Canada Needs a “Canadian” Productivity Commission

May 2, 2024

In a recent speech on lagging Canadian productivity, Senior Deputy Governor of the Bank of Canada Carolyn Rogers stated, “You’ve seen those signs that say, ‘In emergency, break glass.’ Well, it’s time to break the glass.” Yes, it is. Canadian productivity growth has been dismal. And that means that growth in Canadians’ living standards has been dismal.

In response, some have argued that Canada should emulate Australia and create a national productivity commission to study the issue and make recommendations. For example, the Business Council of British Columbia has long championed the idea, and former Finance minister Bill Morneau has also called for Canada to emulate Australia.

But while Canada definitely should establish a productivity commission, it should not emulate Australia’s model, as it is driven by an orthodox neoclassical economics doctrine that largely ignores the real drivers of national productivity: firm structure, behavior, and technology. Mainstream neoclassical economists, especially in Anglosphere economies, study the overall economy, markets, and prices, but by and large ignore the processes by which entrepreneurs, firms, and industries boost productivity.

As such, any Canadian productivity commission should be staffed and governed, not by economists, but by what I call “productionists.” Productionists have a deep understanding of firm, industry, and technology dynamics. Some countries, such as Finland, Israel, Korea, Singapore, Sweden, and Taiwan, rely more on productionists for productivity and innovation policy guidance. Canada needs to the do the same.

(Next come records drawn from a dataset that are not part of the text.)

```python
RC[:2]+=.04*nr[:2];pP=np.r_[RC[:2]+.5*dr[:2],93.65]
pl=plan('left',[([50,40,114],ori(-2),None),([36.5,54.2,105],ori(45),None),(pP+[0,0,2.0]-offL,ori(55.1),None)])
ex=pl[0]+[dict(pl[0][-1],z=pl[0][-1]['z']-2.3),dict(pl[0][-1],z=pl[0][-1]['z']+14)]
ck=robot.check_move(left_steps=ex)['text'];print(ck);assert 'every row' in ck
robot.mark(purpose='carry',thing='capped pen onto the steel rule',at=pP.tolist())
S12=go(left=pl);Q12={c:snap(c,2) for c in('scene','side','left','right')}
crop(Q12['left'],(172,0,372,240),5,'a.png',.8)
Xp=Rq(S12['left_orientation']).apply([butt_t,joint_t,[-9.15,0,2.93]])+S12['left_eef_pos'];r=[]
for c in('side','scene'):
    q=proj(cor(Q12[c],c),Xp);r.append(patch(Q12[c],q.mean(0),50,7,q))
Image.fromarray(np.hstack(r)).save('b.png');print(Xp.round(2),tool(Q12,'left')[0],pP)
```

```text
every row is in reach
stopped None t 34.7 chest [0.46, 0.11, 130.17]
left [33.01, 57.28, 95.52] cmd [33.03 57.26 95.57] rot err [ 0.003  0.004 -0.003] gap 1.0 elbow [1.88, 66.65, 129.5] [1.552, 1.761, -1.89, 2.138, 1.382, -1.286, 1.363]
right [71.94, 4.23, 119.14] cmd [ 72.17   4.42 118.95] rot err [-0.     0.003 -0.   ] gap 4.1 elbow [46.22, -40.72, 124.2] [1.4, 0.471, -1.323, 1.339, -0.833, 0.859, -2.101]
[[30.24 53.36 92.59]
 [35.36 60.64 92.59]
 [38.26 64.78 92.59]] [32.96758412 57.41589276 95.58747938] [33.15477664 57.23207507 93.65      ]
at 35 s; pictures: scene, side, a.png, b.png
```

Economists will still need to still play the lead role in overall macroeconomic policy, but solving Canada’s productivity crisis requires “productionists” to lead the conversation and bring new disciplines to the table.

Australia’s Productivity Commission

In response in part to lagging productivity, the Australian government formed its productivity commission in 1998. While it has done considerable analysis of the state of Australian productivity, it has done surprisingly little work to understand how to actually get organizations to boost productivity. Instead, the commission’s focus has been on related but tangential issues like tariffs, income inequality, public transport pricing, SME growth, education, retirement policy, rental housing availability, tourism policy, and increasingly social policy and redistribution issues. In large part, this is because most of the commission’s leadership and staff have a background in traditional economics, which largely ignores enterprise issues and increasingly focuses on redistribution and fairness rather than growth. Australian Professor Roy Green has detailed the Australian Productivity Commission’s shortcomings in another commentary piece for the Canada Centre.

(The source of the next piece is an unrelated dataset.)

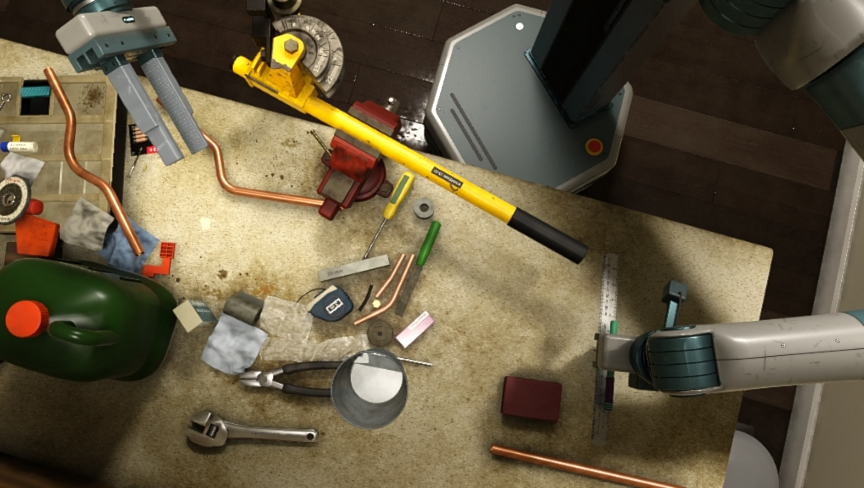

What’s Wrong With Orthodox Economics as a Guide to Productivity Policy?

In most Anglosphere countries, including Canada, policymakers rely on conventional economics for virtually all guidance related to economic issues. Yet the conventional orthodoxy remains deeply focused on limiting government’s role in the economy or supporting a fairer distribution of income, or both. Economists largely leave questions of productivity to the market and provide little usable advice to policymakers in search of an effective productivity strategy, other than to support broad inputs into firms (e.g., more years of schooling) or ensure proper framework conditions (smart regulation, lower taxes, etc.)

However, as Canadian economist Don Drummond argues, this conventional framing is “necessary but not sufficient.” He goes on to note in reference to Canadian government policy that “Canada is not alone in having shifted gears on framework policies quite radically without reaping all the expected benefits. Something seemed to be missing from the policy paradigm.” Drummond argues that a “research agenda with a focus on firm behavior from a micro approach is needed to obtain a deeper understanding of Canada’s terrible productivity record and to develop actions to boost productivity growth.”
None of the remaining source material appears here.